The data is finally calculated, the client is satisfied, everyone is happy. But a couple of weeks go by, and a new request comes in: a new client needs a slightly different type of aggregation now… And this whole code endeavor begins all over again.
However, there exists a solution that eliminates the need to reinvent the wheel each time, known as a data catalog.
It’s an abstract pattern that is basically a unified metadata repository. It allows for standardizing the entire data workflow, including the data integration process, of course. We overlay an additional layer of abstraction on top of all our data repositories, wherein any developer can work with familiar entities, such as tables and databases.
Besides, the data catalog also offers one more big advantage — the ability to restrict access rights and use role-based policies.

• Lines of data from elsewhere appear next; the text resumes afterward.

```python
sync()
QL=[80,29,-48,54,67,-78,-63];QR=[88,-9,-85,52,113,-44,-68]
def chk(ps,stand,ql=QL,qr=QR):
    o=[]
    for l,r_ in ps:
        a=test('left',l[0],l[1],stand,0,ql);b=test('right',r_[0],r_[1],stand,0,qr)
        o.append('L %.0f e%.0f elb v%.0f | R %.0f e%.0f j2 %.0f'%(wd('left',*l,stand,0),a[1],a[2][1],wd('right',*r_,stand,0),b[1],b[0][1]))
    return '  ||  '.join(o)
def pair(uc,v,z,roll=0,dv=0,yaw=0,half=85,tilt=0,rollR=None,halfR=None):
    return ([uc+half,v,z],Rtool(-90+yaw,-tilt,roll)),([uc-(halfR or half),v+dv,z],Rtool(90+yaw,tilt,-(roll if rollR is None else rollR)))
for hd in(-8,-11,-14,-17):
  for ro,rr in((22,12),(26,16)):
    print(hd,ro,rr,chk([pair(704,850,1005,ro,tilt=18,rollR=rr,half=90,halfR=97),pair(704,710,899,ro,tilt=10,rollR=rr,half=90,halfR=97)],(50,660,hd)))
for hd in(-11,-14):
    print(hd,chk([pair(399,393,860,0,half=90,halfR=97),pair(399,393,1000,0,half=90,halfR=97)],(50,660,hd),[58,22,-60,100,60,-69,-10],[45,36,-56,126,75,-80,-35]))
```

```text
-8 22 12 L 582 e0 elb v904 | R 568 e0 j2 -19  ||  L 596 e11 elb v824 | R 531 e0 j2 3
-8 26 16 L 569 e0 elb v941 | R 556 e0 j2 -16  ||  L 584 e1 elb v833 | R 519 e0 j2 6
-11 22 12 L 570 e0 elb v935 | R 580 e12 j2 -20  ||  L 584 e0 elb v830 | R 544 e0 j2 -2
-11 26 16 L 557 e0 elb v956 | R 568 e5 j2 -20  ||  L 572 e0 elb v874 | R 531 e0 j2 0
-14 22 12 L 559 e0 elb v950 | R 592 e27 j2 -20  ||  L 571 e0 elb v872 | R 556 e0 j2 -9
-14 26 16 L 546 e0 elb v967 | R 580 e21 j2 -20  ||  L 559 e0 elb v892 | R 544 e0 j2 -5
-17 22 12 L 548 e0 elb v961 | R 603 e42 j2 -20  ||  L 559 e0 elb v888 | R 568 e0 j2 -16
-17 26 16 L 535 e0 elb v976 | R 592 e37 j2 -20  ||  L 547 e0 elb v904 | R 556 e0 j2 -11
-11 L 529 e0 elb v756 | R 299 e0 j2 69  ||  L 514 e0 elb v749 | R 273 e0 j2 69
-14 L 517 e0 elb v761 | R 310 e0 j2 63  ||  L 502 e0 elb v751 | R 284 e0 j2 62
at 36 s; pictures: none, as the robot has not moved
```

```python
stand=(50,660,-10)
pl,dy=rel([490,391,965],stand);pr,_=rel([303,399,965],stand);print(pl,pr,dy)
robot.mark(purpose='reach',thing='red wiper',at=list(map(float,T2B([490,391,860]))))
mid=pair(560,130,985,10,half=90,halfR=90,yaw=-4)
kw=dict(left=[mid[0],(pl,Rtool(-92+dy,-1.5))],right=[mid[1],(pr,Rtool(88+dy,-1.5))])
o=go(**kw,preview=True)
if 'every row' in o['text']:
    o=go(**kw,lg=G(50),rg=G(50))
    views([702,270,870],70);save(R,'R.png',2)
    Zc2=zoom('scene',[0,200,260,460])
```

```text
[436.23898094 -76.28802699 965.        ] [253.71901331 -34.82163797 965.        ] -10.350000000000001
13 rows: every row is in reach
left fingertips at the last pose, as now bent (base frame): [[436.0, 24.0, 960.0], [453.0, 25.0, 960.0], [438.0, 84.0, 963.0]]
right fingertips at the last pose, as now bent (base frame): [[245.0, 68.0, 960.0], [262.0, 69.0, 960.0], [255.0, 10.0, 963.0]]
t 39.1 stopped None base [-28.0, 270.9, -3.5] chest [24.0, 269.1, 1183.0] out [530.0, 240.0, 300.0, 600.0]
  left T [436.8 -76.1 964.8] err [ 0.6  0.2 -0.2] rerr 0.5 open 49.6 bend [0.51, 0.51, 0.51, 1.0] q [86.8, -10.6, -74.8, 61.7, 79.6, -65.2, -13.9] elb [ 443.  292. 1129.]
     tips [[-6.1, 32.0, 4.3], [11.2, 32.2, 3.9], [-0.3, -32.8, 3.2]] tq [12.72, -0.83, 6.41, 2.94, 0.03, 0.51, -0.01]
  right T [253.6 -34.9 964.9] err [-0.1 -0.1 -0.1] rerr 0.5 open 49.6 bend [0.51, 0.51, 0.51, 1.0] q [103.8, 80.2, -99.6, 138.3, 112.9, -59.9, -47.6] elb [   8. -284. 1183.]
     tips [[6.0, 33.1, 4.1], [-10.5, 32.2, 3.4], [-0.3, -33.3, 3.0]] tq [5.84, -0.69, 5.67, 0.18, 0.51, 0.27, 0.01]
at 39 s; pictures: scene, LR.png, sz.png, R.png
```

In fact, data integration steps may differ depending on the specific data catalog used, but to avoid abstract reasoning, let’s see how it works using the example of Amazon Glue Data Catalog.
If you use the Amazon ETL component called Glue Crawler, you can just specify the place in Amazon S3 storage where the files are located and wait for it to analyze the data and create an entry in the catalog. As a result, you’ll get a database and a table with all the needed data. This entire process takes just a few clicks.

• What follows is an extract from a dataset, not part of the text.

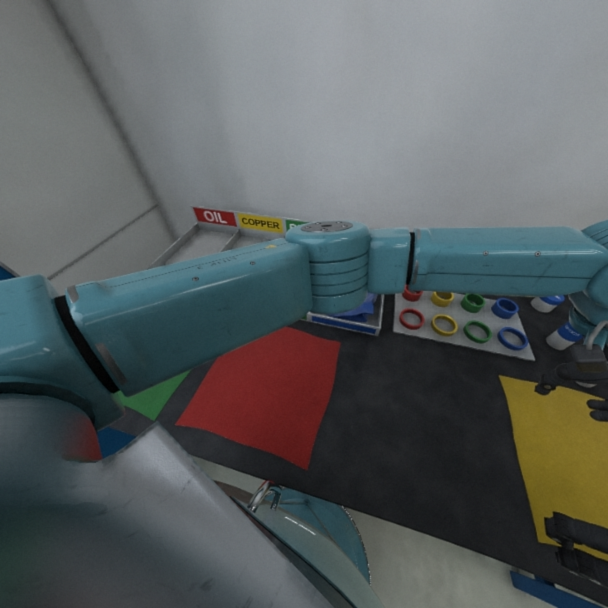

And this is one of the main advantages of any data catalog — the ease of scaling. We can easily automatically add a new record to the data catalog, which will also instantly be included in the analytical pipeline.
The nice thing about Glue Crawler in particular is that it can also read data from multiple sources including relational databases that do not even lie within the Amazon storages.
And the best part is that while metadata is added to the data catalog to make it easy to work with, the data in the Amazon S3 storage remains unchanged.
Once we have started our data catalog and got the list of tables and the database in our console, we can use the widest set of tools to analyze this data.
For example, Amazon Athena or Amazon Redshift are tools that allow you to run SQL queries on data stored in Amazon S3. Both of these instruments require metadata, which is exactly what is stored in the Glue Crawler directory.
Make sure that everything you do is right for your business with accurately integrated data from multiple sources.
Here I’ll probably have enough experience to compile even a short list. But a little spoiler — all of these issues can be resolved with ease.
One of the most common tasks on projects is usually choosing between different tools, such as Amazon Athena, Redshift, and Apache Spark. Clients often prefer to hire SQL engineers, guided by the fact that they are much easier to find than Spark specialists. However, once a client has the right process of extracting data from multiple sources as well as a proper data catalog structure in place, he is free to choose any option and can be no longer limited to certain technologies.
In one of my previous projects, I also noted a very interesting thing when choosing technology to move from on-premises storage to the cloud: the majority of open sources that compare tools tend to prioritize factors such as the speed advantage of a particular system, claiming that if one is 3% faster when dealing with large datasets, it’s definitely worth trying out. However, the truth is that such a percentage difference in performance brings almost no real advantage to the client, while there are more practical aspects to consider. For example, it is more important that the data processing does not cause basic errors that might otherwise demand considerable time and effort for rectification, slowing down further data analysis and postponing getting timely insights.